HEPSİ PEYGAMBERE HELAL!

Yine Ahzap suresi 50. ayet; Allah, paygambere hangi kadınları "helâl" kıldığını madde madde sıralamış; Skala oldukça geniş... Yaş ve sayı sınırlaması yok... Ama yanlış anlaşılmasın, bütün Müslümanlara değil, sadece Peygamber'e..

İyi ama bunu neden yüzyıllarca sürüp, milyonlarca insanın okuyacağı bir kitaba yazma gereği duyulmuş. Kimin hangi sorununa cevap bu?

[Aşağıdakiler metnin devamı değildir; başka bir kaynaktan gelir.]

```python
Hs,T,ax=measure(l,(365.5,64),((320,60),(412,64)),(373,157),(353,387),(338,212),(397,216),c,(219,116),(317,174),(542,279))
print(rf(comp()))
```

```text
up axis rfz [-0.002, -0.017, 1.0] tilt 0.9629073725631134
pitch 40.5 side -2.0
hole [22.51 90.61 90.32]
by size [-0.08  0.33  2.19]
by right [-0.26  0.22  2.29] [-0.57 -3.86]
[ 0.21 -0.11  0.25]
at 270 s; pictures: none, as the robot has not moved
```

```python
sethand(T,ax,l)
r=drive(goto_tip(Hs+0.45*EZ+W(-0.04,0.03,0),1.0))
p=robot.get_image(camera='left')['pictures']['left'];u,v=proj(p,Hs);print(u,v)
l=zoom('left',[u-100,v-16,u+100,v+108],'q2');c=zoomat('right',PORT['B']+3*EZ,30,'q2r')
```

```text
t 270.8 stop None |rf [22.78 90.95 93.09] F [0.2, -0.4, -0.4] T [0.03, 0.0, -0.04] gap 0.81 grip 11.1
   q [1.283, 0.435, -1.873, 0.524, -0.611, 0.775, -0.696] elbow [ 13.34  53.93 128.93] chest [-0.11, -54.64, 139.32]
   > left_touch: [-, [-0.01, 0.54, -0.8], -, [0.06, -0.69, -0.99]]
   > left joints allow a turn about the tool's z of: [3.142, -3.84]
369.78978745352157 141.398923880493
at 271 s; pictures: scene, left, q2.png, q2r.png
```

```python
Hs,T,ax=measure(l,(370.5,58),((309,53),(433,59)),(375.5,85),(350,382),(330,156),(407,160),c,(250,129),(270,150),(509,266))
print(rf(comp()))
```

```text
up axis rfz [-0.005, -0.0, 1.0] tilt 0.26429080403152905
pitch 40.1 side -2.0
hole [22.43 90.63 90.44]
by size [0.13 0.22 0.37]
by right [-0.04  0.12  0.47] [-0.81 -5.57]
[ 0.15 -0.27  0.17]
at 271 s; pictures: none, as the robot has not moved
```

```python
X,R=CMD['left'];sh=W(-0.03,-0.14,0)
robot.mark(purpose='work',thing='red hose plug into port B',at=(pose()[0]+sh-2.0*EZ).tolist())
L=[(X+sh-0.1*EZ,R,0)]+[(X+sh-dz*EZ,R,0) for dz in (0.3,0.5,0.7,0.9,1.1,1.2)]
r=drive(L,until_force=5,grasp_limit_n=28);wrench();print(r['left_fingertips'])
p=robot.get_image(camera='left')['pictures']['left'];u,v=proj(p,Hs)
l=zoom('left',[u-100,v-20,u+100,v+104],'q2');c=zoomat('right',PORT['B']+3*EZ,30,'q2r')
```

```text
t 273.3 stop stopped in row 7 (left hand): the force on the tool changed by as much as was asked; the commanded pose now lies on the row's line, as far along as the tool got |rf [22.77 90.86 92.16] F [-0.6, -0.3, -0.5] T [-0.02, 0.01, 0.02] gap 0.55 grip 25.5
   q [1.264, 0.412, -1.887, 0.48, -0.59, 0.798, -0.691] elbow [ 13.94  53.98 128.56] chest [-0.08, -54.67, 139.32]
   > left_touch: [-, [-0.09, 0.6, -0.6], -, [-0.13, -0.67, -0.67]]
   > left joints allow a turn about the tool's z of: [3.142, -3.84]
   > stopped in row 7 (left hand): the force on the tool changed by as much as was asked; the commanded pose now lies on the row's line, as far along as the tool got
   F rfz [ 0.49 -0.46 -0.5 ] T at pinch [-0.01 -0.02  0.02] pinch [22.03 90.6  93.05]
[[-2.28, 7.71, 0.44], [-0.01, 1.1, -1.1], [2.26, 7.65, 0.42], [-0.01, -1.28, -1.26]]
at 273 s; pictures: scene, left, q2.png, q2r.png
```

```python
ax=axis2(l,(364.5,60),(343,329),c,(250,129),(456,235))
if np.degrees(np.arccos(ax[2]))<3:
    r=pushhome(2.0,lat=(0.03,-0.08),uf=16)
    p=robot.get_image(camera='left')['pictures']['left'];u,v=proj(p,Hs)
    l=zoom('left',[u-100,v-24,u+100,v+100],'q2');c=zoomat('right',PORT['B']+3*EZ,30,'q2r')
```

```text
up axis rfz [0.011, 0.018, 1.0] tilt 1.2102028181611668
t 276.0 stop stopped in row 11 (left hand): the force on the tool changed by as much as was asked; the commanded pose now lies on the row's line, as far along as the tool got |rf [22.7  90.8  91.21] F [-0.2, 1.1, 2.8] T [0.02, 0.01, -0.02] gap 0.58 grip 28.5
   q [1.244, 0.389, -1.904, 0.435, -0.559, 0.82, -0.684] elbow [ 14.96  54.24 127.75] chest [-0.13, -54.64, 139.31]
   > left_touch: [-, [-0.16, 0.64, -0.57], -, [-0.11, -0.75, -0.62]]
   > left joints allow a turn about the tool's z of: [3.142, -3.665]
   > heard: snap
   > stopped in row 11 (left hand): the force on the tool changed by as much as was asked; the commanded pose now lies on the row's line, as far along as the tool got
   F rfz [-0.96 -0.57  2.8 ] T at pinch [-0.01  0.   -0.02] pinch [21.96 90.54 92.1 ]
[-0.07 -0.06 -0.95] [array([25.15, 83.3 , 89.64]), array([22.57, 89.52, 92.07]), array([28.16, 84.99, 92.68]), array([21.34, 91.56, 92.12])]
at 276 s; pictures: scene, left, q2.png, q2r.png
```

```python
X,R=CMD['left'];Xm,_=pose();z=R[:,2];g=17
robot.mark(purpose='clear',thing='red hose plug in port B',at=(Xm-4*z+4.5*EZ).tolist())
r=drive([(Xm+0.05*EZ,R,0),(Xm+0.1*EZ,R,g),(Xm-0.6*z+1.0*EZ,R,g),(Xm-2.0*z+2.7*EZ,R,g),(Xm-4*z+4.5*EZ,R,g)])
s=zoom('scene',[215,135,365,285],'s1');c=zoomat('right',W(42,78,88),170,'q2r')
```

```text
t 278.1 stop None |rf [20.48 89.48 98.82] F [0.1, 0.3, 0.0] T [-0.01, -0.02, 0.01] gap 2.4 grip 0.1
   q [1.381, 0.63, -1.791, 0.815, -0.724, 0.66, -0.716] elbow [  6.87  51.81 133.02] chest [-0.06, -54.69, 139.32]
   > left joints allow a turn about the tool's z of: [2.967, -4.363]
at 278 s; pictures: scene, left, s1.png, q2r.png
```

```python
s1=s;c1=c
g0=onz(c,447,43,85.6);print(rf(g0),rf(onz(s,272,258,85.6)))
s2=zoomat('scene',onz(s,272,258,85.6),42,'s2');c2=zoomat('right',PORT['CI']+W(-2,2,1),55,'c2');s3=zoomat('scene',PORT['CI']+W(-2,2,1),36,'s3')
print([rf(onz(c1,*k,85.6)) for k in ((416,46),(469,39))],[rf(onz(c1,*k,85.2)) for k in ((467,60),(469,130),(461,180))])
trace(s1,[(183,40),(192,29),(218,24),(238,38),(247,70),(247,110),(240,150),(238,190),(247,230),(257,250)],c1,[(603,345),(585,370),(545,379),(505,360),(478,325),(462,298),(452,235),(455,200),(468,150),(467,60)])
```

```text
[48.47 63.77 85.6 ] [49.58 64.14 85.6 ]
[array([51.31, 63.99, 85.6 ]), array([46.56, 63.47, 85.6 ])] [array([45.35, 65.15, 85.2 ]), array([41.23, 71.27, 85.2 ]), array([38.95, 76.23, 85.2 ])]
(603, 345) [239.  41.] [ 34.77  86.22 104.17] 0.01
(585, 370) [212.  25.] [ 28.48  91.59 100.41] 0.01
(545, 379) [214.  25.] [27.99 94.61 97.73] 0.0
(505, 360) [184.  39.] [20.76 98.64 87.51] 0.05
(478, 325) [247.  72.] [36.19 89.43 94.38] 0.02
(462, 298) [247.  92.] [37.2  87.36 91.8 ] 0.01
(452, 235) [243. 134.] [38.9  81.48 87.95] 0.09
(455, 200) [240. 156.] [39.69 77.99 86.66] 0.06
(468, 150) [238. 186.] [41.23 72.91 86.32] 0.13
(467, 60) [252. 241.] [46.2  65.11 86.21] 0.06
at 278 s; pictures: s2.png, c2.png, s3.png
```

Sanırım Allah insanların ne kadar dedikoducu olduklarını bildiği için, Peygamber hakkında ileri-geri konuşmasınlar diye, iznin bizzat kendisinden geldiği bilinsin istemiş olmalı:

"50 - Ey peygamber! Biz bilhassa sana şunları helâl kıldık: Mehirlerini vermiş olduğun eşlerini, Allah'ın sana ganimet olarak ihsan buyurduklarından sahip olduğun cariyeleri, amcalarının kızlarından, halalarının kızlarından, dayılarının kızlarından, teyzelerinin kızlarından seninle beraber hicret etmiş olanları, bir de mümin bir kadın kendini peygambere hibe ederse, peygamber nikâh etmek istediği takdirde, onu başka müminlere değil de sadece sana mahsus olmak üzere helâl kıldık. Onlara eşleri ve cariyeleri hakkında neyi farz kıldığımızı biliyoruz. Bunlar sana hiçbir darlık olmaması içindir. Allah, çok bağışlayıcıdır, çok merhamet edicidir." (Diyanet İşleri Başkanlığı tercümesi)

Burada, "Allah'ın sana ganimet olarak ihsan buyurduklarından sahip olduğun cariyeleri" ile "bir de mümin bir kadın kendini peygambere hibe ederse" sözleri dikkatimi çekti. Bir kadın kendisini bir erkeğe nasıl "HİBE" eder. Bir kulun başka bir kul'a (bu Peygamber de olsa) kendisini nasıl hibe etmesi ne demektir?



CARİYELİK MESELESİ

İslâm'da "kölelik" var mı?

Demek ki Allah, özellikle de kadınların mal-mülk gibi "savaş ganimeti" olarak "sahiplenilebilir" olduğunu, Onların aynı zamanda sex kölesi olarak kullanılabileceğini "buyurmuş" oluyor.

Cariye, erkeklerin seks istekleri dahil, hepsine hizmet etmekle yükümlü kadın köledir. Düşman kabul edilip savaşılan tüm toplulukların kadınları "savaş ganimeti!" olarak Müslümanlarca cariye alınabilir. Cariyelikle ilgili başka ayetler de var.

1915 Soykırımında "kurtarılan kadın kız" öykülerinin aslında, onlara "savaş ganimeti" olarak el koyma hikayeleri olduğunu birçok vesile ile yazmıştım. Bu arada yine hatırlatayım.

Osmanlı sarayının, paşa konaklarının savaşlarda "fethedilen" diyarlardan alınıp getirilen Cariyelerle -ki buna erkek çocukları da dahil- dolu olduğu bilinir.

Güncel bir örnek olarak IŞID'ın Şengal'den kaldırdığı Ezidi kızları cariye olarak oradan oraya sürüklediği hikayeleri halen günlük haberlerle hergün karşımıza dikiliyor.

1993 yılında İstanbul'da göz altındaydım. İslamcı polisler kendi aralarında hararetli bir tartışma yürütüyorlardı. Konu Başbakan Tansu ÇİLLER'in neden başörtüsü takmadığı, bunun islam'a uygun olmadığıydı. İçlerinden "İmam" olan konuyu şöyle özetledi;

- O CARİYE KONUMUNDADIR.

(Yani Müslümanların hizmetçiliğini yapan bir kadındır; Cariyelerin başlarını kapamaları, mlüslüman gibi giyinmeleri, davranmaları gerekmez. Hatta İslam kadınlardan ayırt edilmeleri için böylesi daha uygundur, diye açıklamalarına devam etmişti.)